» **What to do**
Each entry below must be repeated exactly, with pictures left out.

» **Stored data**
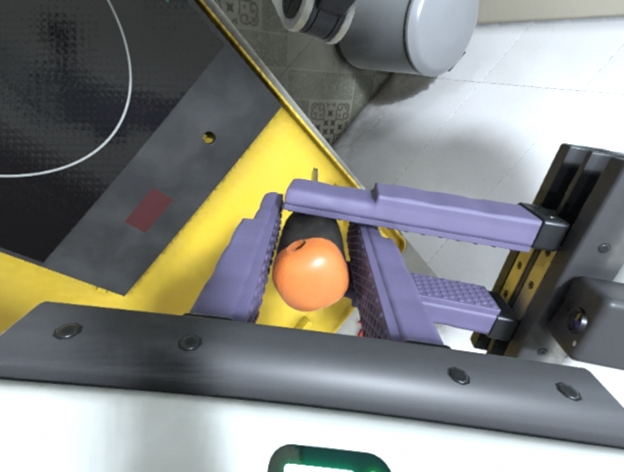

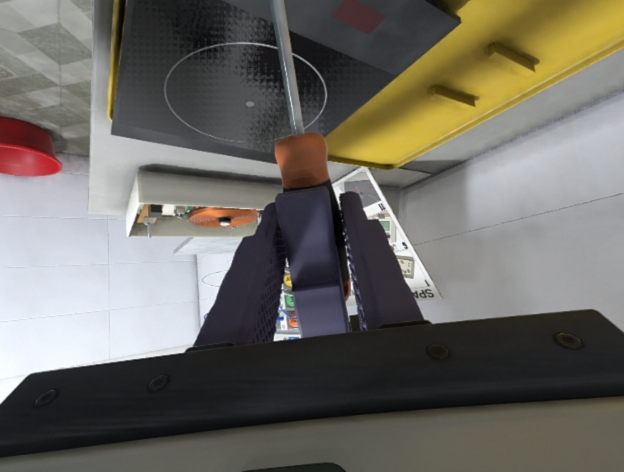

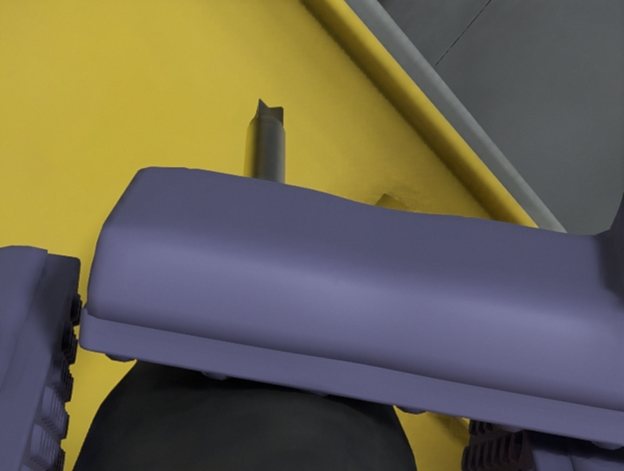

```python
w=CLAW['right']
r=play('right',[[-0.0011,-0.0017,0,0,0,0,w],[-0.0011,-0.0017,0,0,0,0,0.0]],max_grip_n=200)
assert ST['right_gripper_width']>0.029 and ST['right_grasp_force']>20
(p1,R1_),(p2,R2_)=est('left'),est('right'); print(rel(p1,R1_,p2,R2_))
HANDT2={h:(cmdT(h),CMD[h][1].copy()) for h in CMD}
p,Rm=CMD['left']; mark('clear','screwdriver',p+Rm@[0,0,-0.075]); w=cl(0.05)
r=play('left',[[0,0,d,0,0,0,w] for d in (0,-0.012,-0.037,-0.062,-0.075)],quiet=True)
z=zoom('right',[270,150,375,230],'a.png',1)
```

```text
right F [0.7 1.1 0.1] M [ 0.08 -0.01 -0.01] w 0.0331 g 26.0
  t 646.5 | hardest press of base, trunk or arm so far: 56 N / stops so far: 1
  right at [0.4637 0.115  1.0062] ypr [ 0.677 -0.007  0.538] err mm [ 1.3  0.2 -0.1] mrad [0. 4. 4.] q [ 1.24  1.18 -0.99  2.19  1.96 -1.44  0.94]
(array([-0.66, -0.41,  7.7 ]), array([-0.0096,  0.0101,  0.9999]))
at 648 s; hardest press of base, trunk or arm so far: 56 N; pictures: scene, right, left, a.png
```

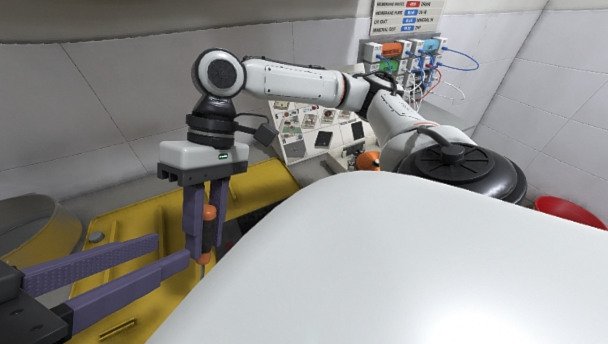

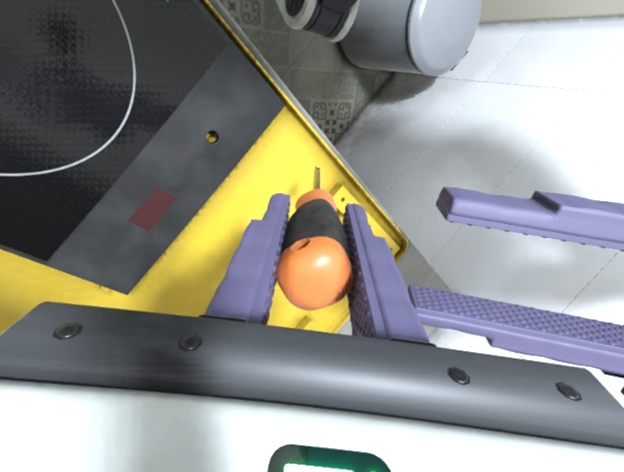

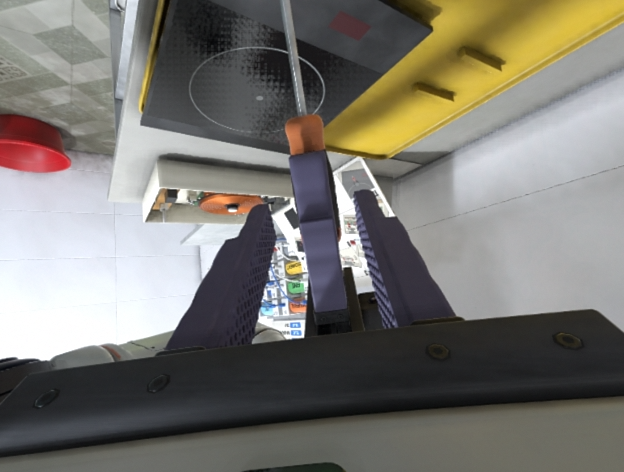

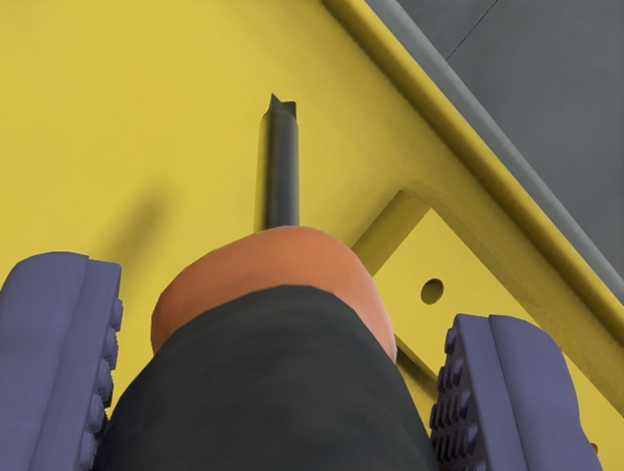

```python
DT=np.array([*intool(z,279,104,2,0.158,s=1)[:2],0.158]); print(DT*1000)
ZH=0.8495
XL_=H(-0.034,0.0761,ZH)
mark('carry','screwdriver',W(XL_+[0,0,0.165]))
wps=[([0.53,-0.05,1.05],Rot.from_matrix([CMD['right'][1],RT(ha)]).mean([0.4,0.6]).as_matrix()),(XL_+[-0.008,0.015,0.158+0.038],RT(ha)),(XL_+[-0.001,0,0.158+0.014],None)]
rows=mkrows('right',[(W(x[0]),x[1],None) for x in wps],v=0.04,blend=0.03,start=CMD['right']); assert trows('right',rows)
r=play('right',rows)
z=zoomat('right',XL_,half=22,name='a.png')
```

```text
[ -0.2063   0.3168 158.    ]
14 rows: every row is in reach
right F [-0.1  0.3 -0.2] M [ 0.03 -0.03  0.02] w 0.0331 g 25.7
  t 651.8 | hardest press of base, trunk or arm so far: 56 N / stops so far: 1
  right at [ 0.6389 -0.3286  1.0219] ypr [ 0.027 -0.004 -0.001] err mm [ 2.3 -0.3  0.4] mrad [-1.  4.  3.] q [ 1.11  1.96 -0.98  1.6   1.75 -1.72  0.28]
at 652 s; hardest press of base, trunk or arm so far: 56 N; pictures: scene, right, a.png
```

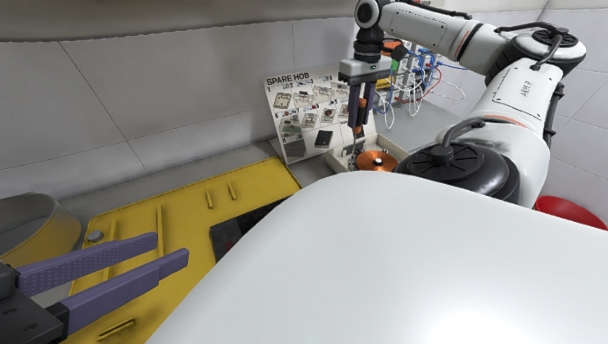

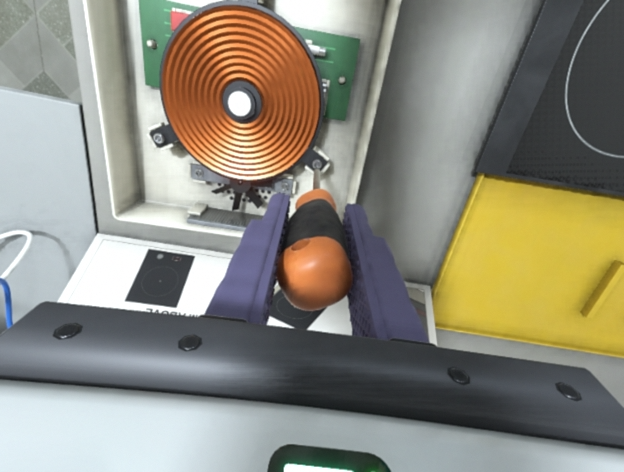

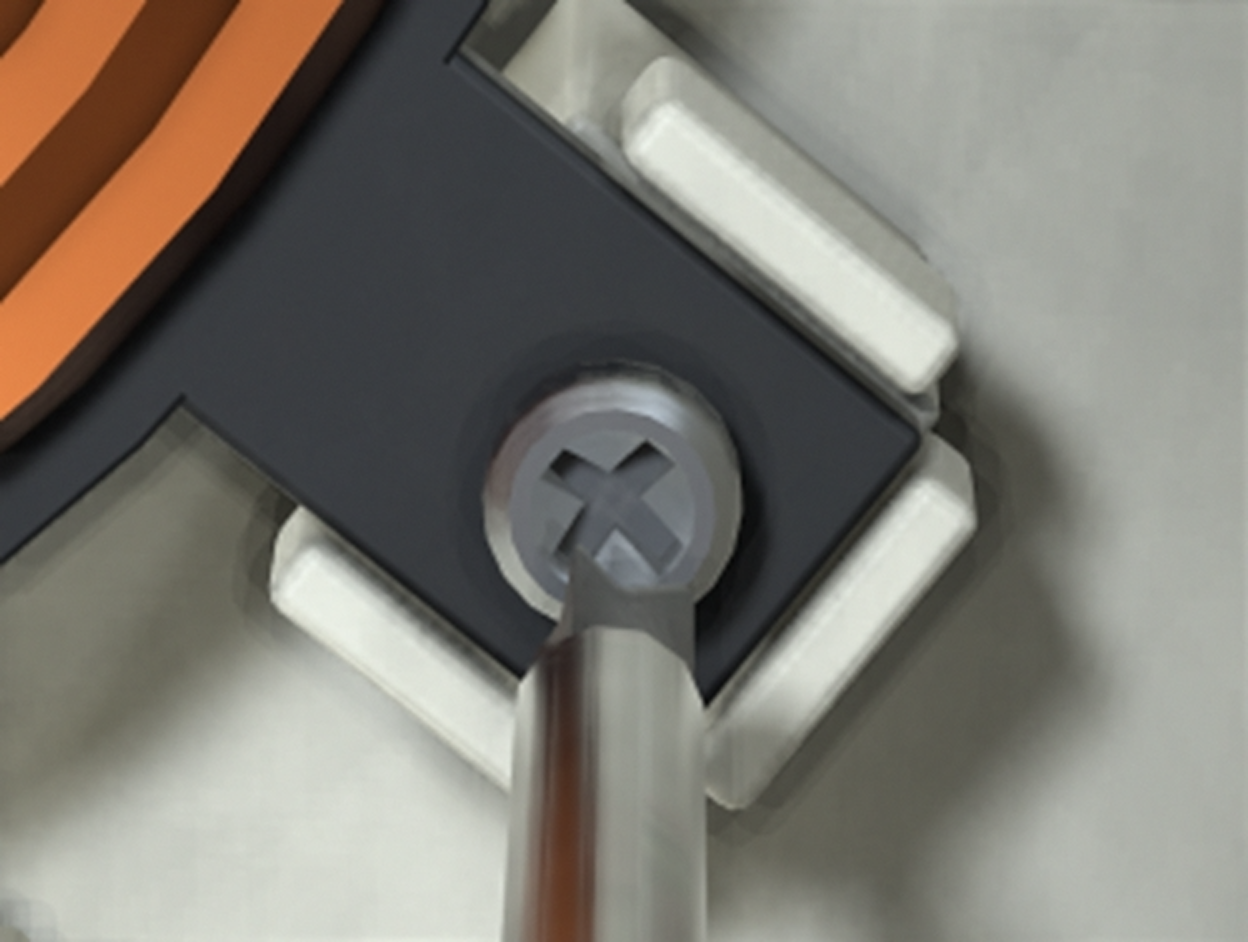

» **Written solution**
```python
w=CLAW['right']
r=play('right',[[-0.0011,-0.0017,0,0,0,0,w],[-0.0011,-0.0017,0,0,0,0,0.0]],max_grip_n=200)
assert ST['right_gripper_width']>0.029 and ST['right_grasp_force']>20
(p1,R1_),(p2,R2_)=est('left'),est('right'); print(rel(p1,R1_,p2,R2_))
HANDT2={h:(cmdT(h),CMD[h][1].copy()) for h in CMD}
p,Rm=CMD['left']; mark('clear','screwdriver',p+Rm@[0,0,-0.075]); w=cl(0.05)
r=play('left',[[0,0,d,0,0,0,w] for d in (0,-0.012,-0.037,-0.062,-0.075)],quiet=True)
z=zoom('right',[270,150,375,230],'a.png',1)
```

```text
right F [0.7 1.1 0.1] M [ 0.08 -0.01 -0.01] w 0.0331 g 26.0
  t 646.5 | hardest press of base, trunk or arm so far: 56 N / stops so far: 1
  right at [0.4637 0.115  1.0062] ypr [ 0.677 -0.007  0.538] err mm [ 1.3  0.2 -0.1] mrad [0. 4. 4.] q [ 1.24  1.18 -0.99  2.19  1.96 -1.44  0.94]
(array([-0.66, -0.41,  7.7 ]), array([-0.0096,  0.0101,  0.9999]))
at 648 s; hardest press of base, trunk or arm so far: 56 N; pictures: scene, right, left, a.png
```





```python
DT=np.array([*intool(z,279,104,2,0.158,s=1)[:2],0.158]); print(DT*1000)
ZH=0.8495
XL_=H(-0.034,0.0761,ZH)
mark('carry','screwdriver',W(XL_+[0,0,0.165]))
wps=[([0.53,-0.05,1.05],Rot.from_matrix([CMD['right'][1],RT(ha)]).mean([0.4,0.6]).as_matrix()),(XL_+[-0.008,0.015,0.158+0.038],RT(ha)),(XL_+[-0.001,0,0.158+0.014],None)]
rows=mkrows('right',[(W(x[0]),x[1],None) for x in wps],v=0.04,blend=0.03,start=CMD['right']); assert trows('right',rows)
r=play('right',rows)
z=zoomat('right',XL_,half=22,name='a.png')
```

```text
[ -0.2063   0.3168 158.    ]
14 rows: every row is in reach
right F [-0.1  0.3 -0.2] M [ 0.03 -0.03  0.02] w 0.0331 g 25.7
  t 651.8 | hardest press of base, trunk or arm so far: 56 N / stops so far: 1
  right at [ 0.6389 -0.3286  1.0219] ypr [ 0.027 -0.004 -0.001] err mm [ 2.3 -0.3  0.4] mrad [-1.  4.  3.] q [ 1.11  1.96 -0.98  1.6   1.75 -1.72  0.28]
at 652 s; hardest press of base, trunk or arm so far: 56 N; pictures: scene, right, a.png
```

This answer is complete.